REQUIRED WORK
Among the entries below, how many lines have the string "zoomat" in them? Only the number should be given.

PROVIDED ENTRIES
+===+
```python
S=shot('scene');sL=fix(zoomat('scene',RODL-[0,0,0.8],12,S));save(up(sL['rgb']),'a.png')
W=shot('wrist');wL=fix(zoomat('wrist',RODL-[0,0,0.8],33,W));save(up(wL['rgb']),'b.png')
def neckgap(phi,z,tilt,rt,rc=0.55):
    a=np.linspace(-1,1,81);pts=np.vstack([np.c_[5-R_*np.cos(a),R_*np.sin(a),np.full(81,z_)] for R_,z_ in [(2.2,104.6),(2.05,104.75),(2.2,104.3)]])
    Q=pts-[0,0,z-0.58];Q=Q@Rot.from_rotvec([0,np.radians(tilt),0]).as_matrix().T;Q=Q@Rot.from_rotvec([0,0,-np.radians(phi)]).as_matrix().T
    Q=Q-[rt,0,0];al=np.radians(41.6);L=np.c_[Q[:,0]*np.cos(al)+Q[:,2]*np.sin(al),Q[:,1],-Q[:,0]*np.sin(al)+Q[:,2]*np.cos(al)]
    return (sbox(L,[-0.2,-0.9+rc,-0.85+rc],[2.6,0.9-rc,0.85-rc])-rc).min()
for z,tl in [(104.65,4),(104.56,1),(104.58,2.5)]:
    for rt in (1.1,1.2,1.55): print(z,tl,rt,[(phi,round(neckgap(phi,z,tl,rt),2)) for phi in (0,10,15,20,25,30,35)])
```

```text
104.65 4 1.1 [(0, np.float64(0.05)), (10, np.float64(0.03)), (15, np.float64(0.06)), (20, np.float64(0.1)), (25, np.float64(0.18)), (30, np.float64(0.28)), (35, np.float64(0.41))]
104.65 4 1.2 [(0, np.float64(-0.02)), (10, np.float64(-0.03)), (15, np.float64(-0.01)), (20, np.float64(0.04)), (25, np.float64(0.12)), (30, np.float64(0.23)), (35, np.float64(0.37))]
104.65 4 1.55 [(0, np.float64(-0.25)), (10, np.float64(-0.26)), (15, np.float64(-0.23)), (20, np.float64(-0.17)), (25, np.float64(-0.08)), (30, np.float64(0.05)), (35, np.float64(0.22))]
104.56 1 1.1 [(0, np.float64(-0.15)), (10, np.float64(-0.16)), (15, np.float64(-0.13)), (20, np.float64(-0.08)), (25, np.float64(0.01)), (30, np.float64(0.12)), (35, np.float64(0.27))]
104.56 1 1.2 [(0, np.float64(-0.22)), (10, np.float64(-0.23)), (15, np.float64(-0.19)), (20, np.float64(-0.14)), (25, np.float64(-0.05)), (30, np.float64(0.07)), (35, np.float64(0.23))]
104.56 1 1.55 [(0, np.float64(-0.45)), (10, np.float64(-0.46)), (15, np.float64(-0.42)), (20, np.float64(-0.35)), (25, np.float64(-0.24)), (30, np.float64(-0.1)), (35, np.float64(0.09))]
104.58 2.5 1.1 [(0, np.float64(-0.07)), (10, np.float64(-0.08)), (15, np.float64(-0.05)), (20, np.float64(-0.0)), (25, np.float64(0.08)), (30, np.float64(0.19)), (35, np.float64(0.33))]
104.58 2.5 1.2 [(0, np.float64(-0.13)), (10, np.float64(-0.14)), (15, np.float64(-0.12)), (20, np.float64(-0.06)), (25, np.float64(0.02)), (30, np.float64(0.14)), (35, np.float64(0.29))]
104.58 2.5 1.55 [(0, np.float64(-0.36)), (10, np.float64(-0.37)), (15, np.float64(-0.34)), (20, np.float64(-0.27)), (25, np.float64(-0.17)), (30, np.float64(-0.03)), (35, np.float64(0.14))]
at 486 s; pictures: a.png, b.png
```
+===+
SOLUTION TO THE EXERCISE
2